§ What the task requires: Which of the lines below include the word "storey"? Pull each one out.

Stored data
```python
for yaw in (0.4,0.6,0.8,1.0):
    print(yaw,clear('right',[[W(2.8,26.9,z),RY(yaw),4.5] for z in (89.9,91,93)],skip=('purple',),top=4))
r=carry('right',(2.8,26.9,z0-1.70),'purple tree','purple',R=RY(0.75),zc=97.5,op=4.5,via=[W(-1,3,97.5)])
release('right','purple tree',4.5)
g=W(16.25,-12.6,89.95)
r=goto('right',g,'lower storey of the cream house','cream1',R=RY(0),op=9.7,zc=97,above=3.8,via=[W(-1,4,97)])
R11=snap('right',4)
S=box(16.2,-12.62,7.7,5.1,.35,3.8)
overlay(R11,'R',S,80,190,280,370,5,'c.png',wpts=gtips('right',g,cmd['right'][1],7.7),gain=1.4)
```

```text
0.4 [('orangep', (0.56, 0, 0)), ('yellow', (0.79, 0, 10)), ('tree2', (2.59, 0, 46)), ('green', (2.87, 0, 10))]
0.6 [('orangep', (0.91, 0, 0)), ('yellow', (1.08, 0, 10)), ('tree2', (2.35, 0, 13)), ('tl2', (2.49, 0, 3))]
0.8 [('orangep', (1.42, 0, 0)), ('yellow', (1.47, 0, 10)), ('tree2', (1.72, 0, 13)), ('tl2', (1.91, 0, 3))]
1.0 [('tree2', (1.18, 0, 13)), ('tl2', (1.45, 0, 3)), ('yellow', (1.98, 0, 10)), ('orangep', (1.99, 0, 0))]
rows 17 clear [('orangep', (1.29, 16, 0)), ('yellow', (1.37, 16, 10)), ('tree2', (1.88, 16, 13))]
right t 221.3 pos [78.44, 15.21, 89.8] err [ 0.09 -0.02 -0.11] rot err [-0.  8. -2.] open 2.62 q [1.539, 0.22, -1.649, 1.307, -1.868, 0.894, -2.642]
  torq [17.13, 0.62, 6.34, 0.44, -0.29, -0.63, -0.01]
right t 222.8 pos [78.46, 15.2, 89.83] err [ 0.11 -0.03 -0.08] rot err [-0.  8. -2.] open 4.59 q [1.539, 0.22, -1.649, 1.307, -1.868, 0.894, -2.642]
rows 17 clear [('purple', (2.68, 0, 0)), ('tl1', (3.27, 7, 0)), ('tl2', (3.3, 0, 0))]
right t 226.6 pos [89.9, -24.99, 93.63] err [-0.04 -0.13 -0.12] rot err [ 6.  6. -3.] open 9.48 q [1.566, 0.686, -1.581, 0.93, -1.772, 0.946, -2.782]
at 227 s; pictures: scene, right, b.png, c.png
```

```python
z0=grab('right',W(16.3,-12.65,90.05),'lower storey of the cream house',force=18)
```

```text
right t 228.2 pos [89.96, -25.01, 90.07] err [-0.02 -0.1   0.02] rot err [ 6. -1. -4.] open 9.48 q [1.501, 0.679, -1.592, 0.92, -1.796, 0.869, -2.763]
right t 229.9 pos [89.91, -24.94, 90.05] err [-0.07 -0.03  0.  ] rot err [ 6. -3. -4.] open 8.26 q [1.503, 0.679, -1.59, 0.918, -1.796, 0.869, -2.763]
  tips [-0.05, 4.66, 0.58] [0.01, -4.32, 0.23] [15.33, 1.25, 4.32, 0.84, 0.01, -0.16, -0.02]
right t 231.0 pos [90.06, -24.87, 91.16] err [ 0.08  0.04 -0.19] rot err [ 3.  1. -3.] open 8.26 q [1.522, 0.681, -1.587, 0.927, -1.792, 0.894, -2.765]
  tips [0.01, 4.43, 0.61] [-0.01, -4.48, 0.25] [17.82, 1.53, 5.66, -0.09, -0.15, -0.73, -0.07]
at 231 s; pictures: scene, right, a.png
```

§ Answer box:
r=goto('right',g,'lower storey of the cream house','cream1',R=RY(0),op=9.7,zc=97,above=3.8,via=[W(-1,4,97)])
z0=grab('right',W(16.3,-12.65,90.05),'lower storey of the cream house',force=18)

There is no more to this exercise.